I would be remiss, however, if I neglected to discuss the real star of the night, NBA commissioner David Stern. I purposely left out the specific Stern references when I laid out the draft process chronologically, because his presence was highly deserving of its own section. I learned very quickly during my trip to All-Star Weekend, my first league-event, the extent to which this man’s celebrity spans, and to get it straight, this was his night.

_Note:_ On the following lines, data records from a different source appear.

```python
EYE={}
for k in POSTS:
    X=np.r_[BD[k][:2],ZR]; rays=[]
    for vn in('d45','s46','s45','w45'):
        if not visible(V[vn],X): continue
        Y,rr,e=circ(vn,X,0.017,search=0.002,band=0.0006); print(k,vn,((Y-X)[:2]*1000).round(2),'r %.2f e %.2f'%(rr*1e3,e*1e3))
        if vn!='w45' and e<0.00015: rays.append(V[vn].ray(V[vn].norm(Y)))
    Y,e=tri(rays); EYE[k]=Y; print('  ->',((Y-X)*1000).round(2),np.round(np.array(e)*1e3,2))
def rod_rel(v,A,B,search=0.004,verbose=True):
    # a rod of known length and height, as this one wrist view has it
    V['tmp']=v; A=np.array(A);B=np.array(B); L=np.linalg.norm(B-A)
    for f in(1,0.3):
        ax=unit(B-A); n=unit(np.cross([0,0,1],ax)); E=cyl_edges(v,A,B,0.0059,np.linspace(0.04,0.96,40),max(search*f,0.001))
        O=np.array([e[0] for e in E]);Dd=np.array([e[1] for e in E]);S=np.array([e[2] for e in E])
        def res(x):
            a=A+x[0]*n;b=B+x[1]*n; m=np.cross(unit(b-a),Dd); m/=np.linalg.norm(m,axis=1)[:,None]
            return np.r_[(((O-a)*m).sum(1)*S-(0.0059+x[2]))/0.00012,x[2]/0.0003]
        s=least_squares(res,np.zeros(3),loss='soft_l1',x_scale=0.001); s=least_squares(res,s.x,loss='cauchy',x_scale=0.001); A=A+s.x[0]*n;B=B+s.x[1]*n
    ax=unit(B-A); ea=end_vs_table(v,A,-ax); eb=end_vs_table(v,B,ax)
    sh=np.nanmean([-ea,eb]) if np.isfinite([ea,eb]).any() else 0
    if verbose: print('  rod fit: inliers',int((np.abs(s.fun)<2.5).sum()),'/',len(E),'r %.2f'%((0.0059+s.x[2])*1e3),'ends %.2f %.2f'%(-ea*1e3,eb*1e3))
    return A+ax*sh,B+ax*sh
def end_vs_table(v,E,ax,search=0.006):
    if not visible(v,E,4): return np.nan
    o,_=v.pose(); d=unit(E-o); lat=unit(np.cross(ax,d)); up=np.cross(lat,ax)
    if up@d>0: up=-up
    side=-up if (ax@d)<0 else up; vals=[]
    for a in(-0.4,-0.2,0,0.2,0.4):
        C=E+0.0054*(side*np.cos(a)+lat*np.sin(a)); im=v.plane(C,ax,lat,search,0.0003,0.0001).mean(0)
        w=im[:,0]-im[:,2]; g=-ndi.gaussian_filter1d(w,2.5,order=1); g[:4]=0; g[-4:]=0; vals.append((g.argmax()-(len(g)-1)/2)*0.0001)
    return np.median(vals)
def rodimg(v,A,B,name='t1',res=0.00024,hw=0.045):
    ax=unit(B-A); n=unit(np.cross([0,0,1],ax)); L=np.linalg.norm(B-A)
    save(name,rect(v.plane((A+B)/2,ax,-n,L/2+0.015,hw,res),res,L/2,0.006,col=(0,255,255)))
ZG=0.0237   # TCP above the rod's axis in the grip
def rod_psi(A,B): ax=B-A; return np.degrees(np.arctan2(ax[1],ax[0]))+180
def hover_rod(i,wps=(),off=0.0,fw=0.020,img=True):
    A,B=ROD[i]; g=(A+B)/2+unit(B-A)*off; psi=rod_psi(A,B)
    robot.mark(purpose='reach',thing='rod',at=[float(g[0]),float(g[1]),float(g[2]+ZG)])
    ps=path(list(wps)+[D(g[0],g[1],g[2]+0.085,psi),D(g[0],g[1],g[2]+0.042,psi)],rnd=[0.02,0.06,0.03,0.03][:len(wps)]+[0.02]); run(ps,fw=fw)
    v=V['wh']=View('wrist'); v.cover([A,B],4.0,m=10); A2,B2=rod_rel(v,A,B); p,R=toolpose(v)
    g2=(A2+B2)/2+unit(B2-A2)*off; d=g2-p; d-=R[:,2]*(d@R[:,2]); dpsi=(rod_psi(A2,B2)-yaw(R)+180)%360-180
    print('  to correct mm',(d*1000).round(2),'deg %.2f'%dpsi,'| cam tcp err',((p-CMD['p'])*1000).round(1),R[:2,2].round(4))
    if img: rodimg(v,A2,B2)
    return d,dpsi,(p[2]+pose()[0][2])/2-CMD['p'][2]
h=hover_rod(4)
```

Credit: Jason DeCrow / Associated Press

It was nothing short of a spectacle to watch as Stern was showered in boos of endearment; even more so, his graceful response to the ol’ Brooklyn cheer. The way that he commandeered the crowd as a heel was masterfully akin to the likes of Hulk Hogan’s days with the NWO. Stern is ever-comfortable in the role of the villain, and manages to have a bit of fun while he’s at it. “We have to explain to International viewers that booing is a sign of respect in America,” he exclaimed, in a cleverly combative response.

And yet, the chiding of the crowd was all in good fun, and Stern, ever the showman, was much obliged to ham it up and play along. In the ultimate appreciative fashion, rather than boo yet again, the remainder in attendance met him with a rousing standing ovation from as he took to the Draft stage for the very last time, in what was an attempt to announce the selection of Serbian guard Nemanja Nedovic to the Suns (who were picking for the Golden State Warriors). It was truly a special and warming moment, as Stern was met at the podium by Deputy Commissioner Adam Silver as well as surprise guest appearance, Hakim Olajuwon – the first player chosen in the first draft under Stern’s watch, some 30 years ago.

Looking back in retrospect, it was truly electric to be engulfed in this overall positive atmosphere. Regarded by the public as an arduous exhibition in watching paint dry, the draft served more as a safe haven for all the truly die-hard fans to wiggle out of the woodwork and get together to geek out for a few hours in the midst of the NBA Finals hangover stupor. Herein lays the beauty of such an event. Certainly not tailor made to arouse the interest of the casual fan, the draft plays home to an exceedingly knowledgeable and passionate sector of the league’s fan base.

Through the course of a night that in a broad sense only tangentially related to the team that we love, the experience itself accentuated, validated, and harvested a greater appreciation of the very thing that defines this game that we love in its most enchanted light; the sub-culture that can only be understood by those of us that share within it.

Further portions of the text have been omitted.